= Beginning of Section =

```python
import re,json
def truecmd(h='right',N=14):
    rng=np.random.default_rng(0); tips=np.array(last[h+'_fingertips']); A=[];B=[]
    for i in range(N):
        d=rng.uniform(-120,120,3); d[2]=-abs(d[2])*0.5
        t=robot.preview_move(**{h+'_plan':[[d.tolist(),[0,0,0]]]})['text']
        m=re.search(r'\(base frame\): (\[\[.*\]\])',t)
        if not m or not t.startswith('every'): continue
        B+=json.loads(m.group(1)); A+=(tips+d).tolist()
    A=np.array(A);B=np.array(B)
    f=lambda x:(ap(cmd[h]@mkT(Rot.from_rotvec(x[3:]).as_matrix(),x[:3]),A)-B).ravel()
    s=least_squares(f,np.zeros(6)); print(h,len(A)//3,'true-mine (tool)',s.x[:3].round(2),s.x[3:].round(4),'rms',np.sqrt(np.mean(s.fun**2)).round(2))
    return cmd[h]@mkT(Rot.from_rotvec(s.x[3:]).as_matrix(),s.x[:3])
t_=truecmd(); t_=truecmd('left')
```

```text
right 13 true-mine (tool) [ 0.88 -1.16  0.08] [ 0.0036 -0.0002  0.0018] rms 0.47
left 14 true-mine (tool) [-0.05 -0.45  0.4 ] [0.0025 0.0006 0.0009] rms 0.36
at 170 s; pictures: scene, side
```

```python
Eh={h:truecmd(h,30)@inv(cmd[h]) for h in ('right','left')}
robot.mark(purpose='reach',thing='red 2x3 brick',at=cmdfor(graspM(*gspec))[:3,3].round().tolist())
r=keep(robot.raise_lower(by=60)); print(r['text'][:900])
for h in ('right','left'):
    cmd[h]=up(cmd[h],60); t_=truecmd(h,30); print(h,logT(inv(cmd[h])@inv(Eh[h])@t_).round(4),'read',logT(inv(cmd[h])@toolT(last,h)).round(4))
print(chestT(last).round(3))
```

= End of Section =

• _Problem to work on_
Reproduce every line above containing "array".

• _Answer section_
    rng=np.random.default_rng(0); tips=np.array(last[h+'_fingertips']); A=[];B=[]
    A=np.array(A);B=np.array(B)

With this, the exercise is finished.